= Focused Ultrasound Foundation =

U.S. nonprofit organization

The Focused Ultrasound Foundation (FUSF) is a 501(c)(3) non-profit organization based in Charlottesville, Virginia, United States, that promotes the use of image-guided focused ultrasound. The foundation is primarily funded through philanthropic donations.

== History ==
The Foundation was formed on the third of January in 2005, and received charity status in November of the same year. In October 2005 the Foundation hosted the 5th International Symposium on Therapeutic Ultrasound, at Harvard Medical School, which resulted in the largest-ever gathering of world experts in the use of ultrasound for the treatment of cancer and other disorders. Under the Foundation's charter it operates as an unincorporated association.

Formerly known as Foundation for Focused Ultrasound Research and Focused Ultrasound Surgery Foundation.

In December 2019, Physics for Medicine Paris was inaugurated as a Center of Excellence, focusing on the treatment of cardiovascular diseases and neurological disorders.

In September 2020, the Children’s National Hospital became the first pediatric hospital designated as a Center of Excellence, helping patients with specific types of childhood tumors.

May 2022 marked the ten-year anniversary of Sunnybrook Health Science Centre conducting brain surgery without scalpels. In 2016, they were the only Canadian site designated by The Focused Ultrasound Foundation.

== Activities ==
The Foundation compiles and reports on web-based news related to focused ultrasound in therapeutic and diagnostic medicine, organizes and assists with symposia, discussions, and meetings pertaining to diagnostic and therapeutic focused ultrasound as well as student-related research programs. There is a strong concentration in high intensity focused ultrasound (HIFU). The Association promotes collaborations between clinical and research groups via written and oral communication.
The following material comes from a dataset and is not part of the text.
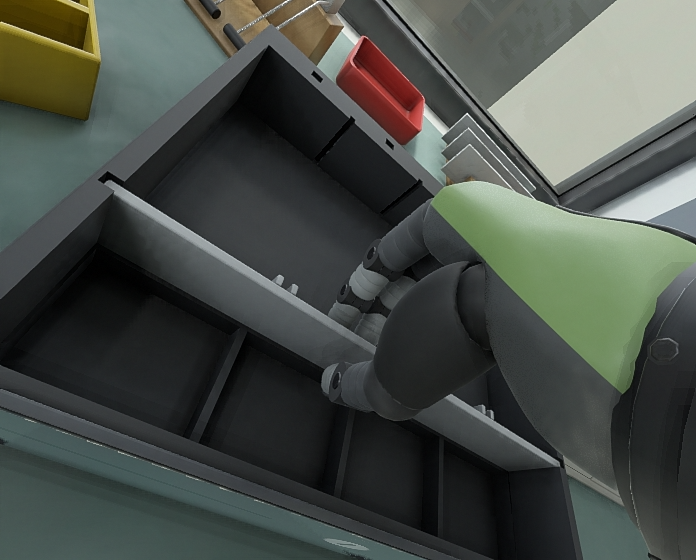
The Focused Ultrasound Foundation offers a fellowship program to high school and university students allowing them to work with the Foundation’s medical and research teams. They often partner up with the University of Virginia and Xavier University of Louisiana to help students begin their careers.

== Funding and media ==
The FUF has received attention in part because of The Tumor, a 2015 novella by legal thriller writer John Grisham about a future glioma patient who benefits from focused ultrasound treatment. Grisham is distributing the book at no cost to raise awareness about the therapy and the Foundation. Referencing the book and Foundation, Grisham states "This is the most important book I have ever written. I have found no other cause that can potentially save so many lives."

In 2018, Virginia’s former governor, Ralph Northam visited the FUF to discuss state funding toward the technology. The Foundation received $11 million in state funding under Northam’s predecessors. Northam pledged that he would continue the support and while also investing in education hoping to draw in more scientists.

The Focused Ultrasound Foundation has been recognized by National Geographic UK for funding research regarding the ultrasound treatment technique that has the protentional to transform the treatment of life-threatening diseases and difficult-to-cure conditions.